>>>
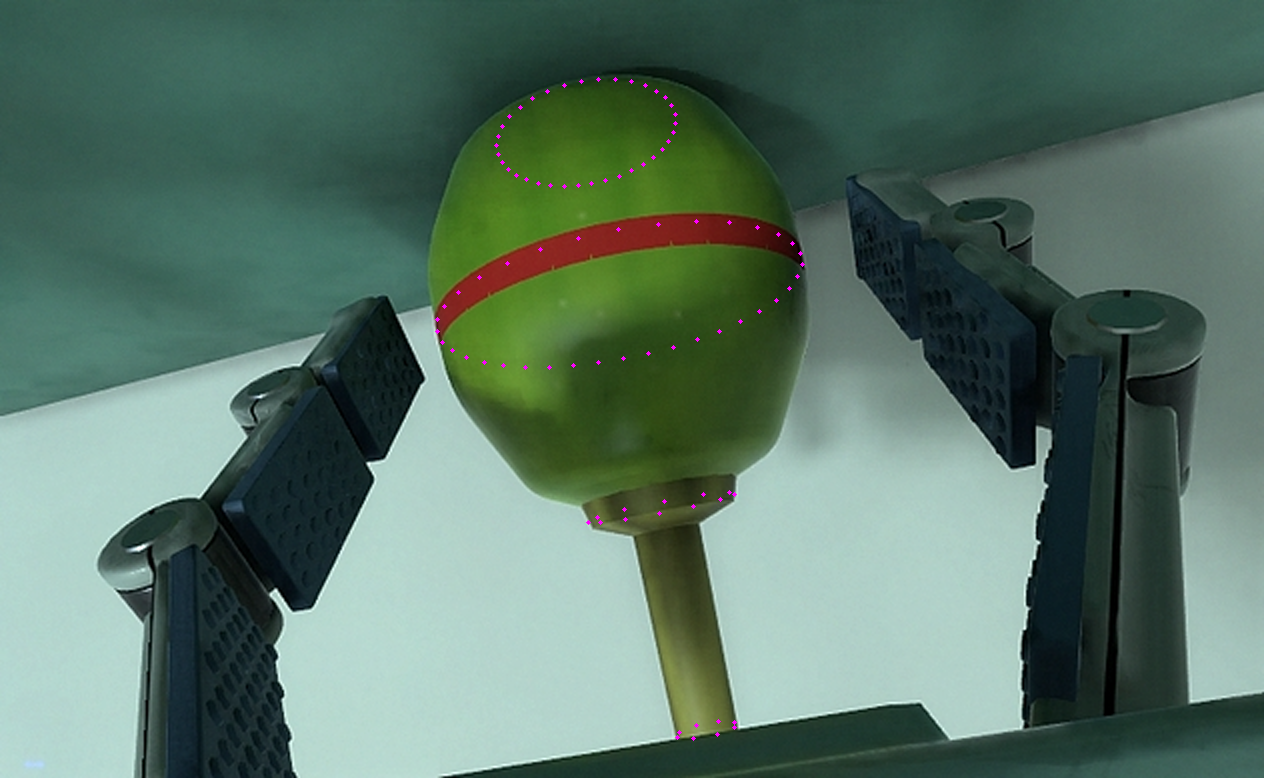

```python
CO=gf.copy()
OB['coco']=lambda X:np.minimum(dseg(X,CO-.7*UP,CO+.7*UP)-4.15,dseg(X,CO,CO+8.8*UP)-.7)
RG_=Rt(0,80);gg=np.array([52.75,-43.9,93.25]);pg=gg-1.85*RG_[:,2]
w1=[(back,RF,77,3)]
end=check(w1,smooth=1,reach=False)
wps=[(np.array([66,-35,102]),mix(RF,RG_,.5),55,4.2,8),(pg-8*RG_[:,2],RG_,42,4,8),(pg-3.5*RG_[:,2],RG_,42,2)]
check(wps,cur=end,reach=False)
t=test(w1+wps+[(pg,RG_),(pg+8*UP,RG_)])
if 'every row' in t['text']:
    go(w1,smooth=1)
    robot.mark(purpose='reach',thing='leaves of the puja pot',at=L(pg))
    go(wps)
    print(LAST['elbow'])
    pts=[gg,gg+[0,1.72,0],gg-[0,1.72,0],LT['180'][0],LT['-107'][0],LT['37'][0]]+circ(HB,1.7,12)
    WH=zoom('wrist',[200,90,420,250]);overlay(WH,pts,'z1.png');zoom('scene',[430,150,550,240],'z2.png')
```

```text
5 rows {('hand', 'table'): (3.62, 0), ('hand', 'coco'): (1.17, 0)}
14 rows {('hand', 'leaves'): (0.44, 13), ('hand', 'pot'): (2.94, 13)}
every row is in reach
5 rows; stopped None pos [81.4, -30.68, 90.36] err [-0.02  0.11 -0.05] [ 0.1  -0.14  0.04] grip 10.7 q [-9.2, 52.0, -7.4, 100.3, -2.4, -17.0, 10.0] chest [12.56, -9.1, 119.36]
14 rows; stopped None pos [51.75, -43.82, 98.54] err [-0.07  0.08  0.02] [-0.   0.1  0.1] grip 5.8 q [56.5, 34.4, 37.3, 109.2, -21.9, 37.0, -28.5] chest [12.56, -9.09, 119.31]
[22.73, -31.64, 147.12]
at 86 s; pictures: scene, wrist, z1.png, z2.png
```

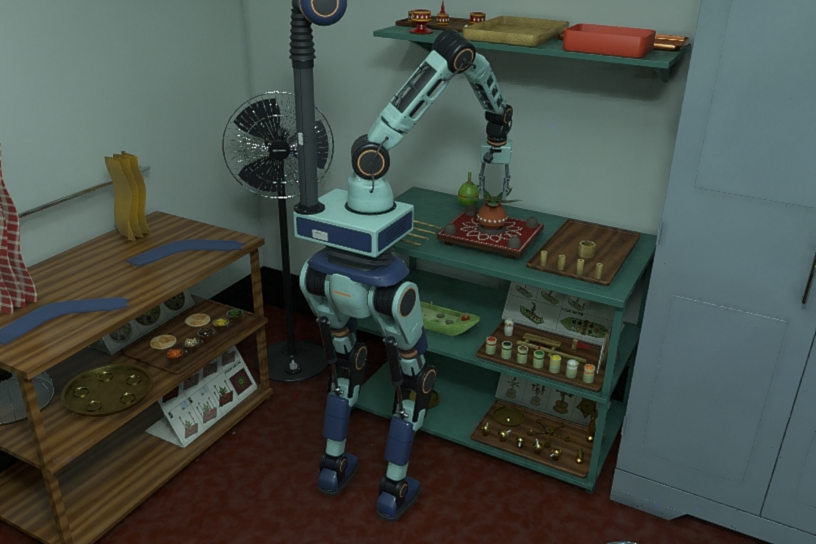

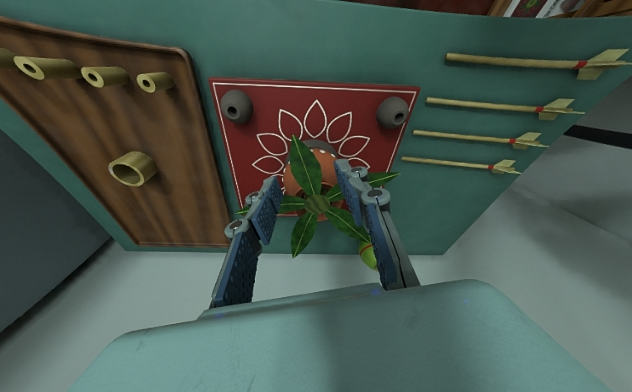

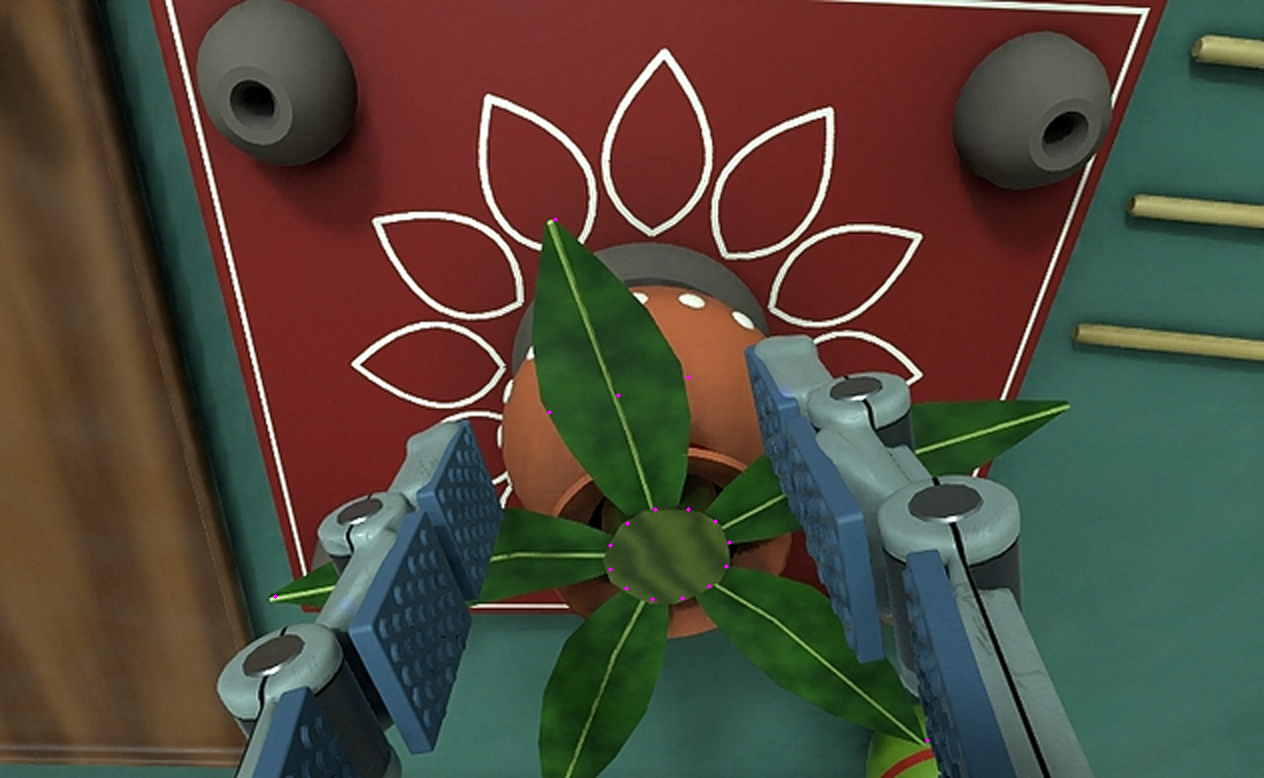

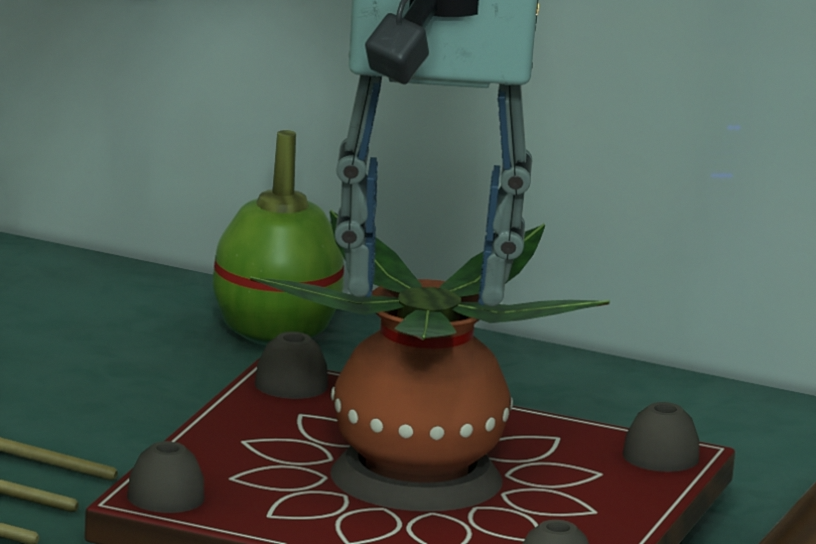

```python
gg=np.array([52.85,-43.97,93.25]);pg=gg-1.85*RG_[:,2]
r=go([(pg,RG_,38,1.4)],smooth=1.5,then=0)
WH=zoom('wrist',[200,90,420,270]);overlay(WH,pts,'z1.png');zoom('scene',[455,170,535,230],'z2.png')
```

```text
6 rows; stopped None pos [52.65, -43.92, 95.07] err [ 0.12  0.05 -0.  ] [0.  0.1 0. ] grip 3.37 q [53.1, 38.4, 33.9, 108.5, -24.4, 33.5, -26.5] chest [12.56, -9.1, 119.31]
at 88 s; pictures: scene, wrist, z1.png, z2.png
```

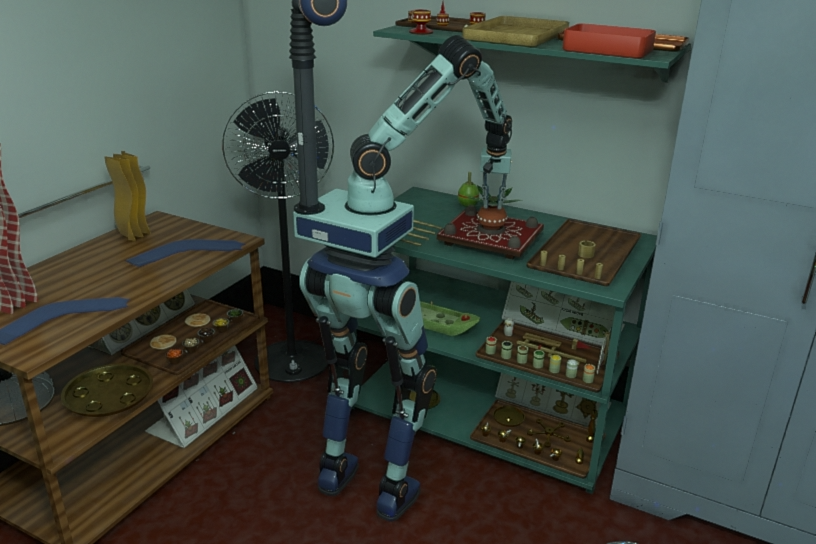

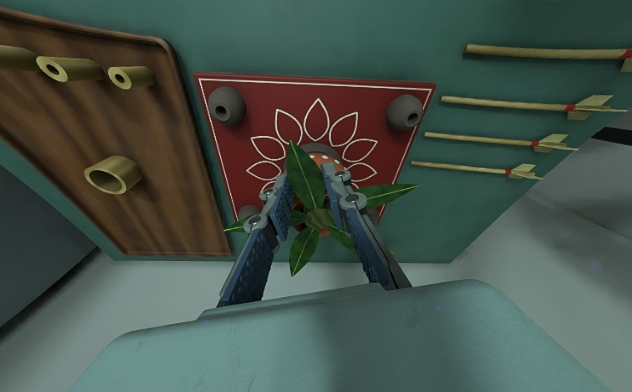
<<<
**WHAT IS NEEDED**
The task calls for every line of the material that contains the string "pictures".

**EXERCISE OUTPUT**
at 86 s; pictures: scene, wrist, z1.png, z2.png
at 88 s; pictures: scene, wrist, z1.png, z2.png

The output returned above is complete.